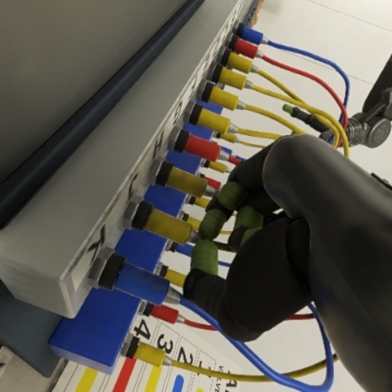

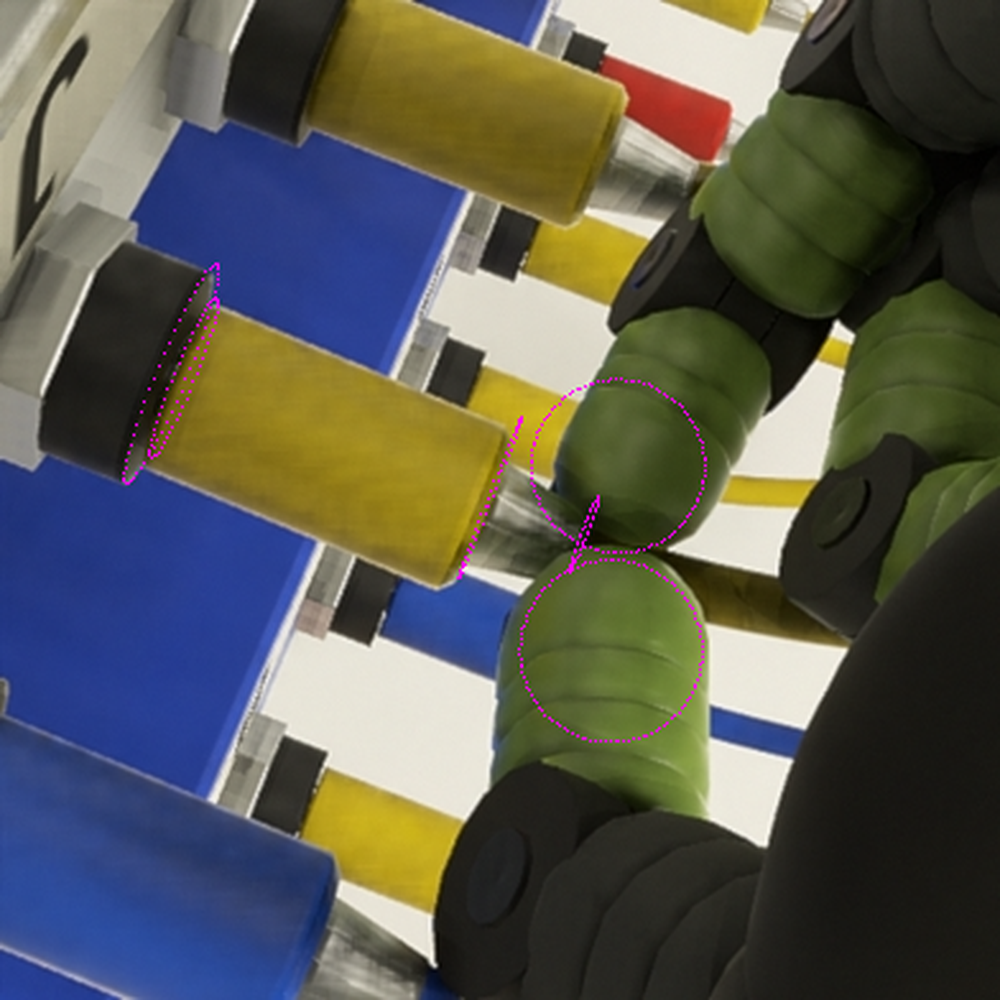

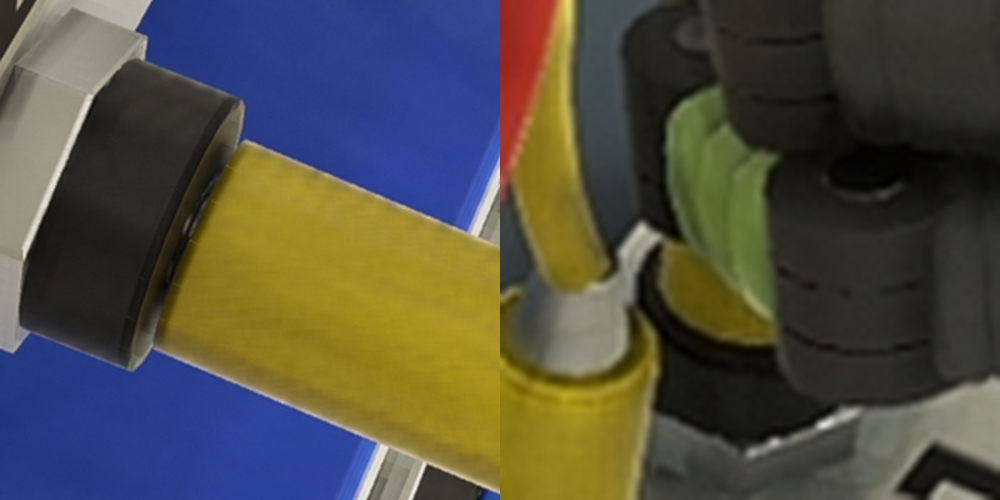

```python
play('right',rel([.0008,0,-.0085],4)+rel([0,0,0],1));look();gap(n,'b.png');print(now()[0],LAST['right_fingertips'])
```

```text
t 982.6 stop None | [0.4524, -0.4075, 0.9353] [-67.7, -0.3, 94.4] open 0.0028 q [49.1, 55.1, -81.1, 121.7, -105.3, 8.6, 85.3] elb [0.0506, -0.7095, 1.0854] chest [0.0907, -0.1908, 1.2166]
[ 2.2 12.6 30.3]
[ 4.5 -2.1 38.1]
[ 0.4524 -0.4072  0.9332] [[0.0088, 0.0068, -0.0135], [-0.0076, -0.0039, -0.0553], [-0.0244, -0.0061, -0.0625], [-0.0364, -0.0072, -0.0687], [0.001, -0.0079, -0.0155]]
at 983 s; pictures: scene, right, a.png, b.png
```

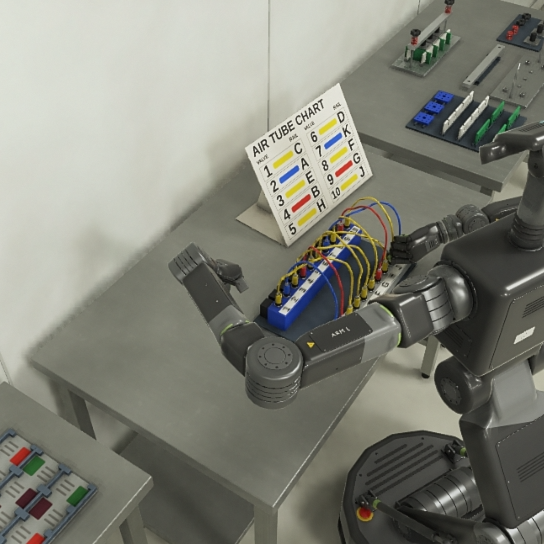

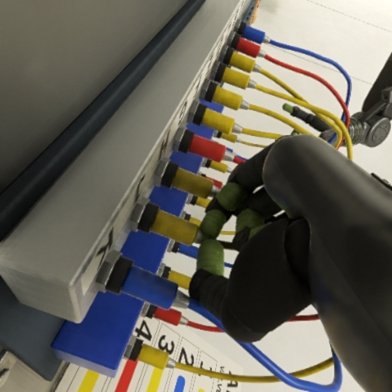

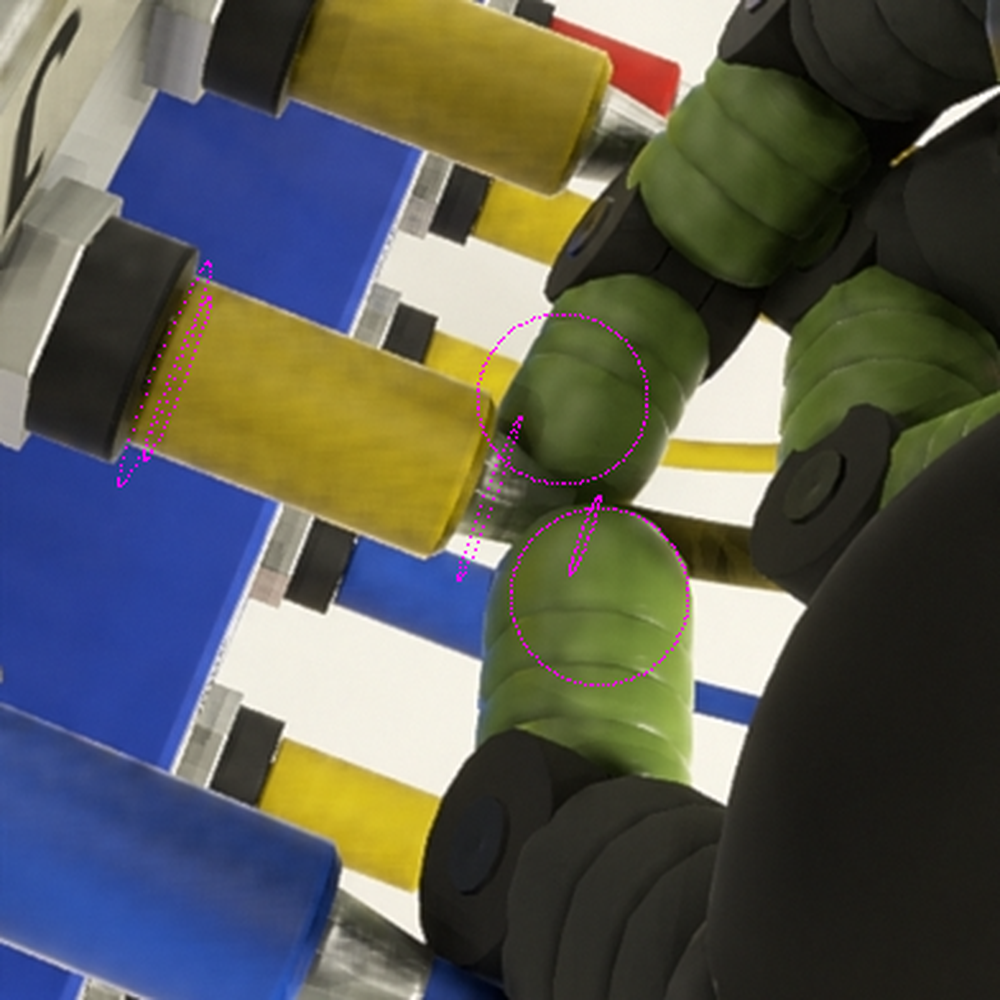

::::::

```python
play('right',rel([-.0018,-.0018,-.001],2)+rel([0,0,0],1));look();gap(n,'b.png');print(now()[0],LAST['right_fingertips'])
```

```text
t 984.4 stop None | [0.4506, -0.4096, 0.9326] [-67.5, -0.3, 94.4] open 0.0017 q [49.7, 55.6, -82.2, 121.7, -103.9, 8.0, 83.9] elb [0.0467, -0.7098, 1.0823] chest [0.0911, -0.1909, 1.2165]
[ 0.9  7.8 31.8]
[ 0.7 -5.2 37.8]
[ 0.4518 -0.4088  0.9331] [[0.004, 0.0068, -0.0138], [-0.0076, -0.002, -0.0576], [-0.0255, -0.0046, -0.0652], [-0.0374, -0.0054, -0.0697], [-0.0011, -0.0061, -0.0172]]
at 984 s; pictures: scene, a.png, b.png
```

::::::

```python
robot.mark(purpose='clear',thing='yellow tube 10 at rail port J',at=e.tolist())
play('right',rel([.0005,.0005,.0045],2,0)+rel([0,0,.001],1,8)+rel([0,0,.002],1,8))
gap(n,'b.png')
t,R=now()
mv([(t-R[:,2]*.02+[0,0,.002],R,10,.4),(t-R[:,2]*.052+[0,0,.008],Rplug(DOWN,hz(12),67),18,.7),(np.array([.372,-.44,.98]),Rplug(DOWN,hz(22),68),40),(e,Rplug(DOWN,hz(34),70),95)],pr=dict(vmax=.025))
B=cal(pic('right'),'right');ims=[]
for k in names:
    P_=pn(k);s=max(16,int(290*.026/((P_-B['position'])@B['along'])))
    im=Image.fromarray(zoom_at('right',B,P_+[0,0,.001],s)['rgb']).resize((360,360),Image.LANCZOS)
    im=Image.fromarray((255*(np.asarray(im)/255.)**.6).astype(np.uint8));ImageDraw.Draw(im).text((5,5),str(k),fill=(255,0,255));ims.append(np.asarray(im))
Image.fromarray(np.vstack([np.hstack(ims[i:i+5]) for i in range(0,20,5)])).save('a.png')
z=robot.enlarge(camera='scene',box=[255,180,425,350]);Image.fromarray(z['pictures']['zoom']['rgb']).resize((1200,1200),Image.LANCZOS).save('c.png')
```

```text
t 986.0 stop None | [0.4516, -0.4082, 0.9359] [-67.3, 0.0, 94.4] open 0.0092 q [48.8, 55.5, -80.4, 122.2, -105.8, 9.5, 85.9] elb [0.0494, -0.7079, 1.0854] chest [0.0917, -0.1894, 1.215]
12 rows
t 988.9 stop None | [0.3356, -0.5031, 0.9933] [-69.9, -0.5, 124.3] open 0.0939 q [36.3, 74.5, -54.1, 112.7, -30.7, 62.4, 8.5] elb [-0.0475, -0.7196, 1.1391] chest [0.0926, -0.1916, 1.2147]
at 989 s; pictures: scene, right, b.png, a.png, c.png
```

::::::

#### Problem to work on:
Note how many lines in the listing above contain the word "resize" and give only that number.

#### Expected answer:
2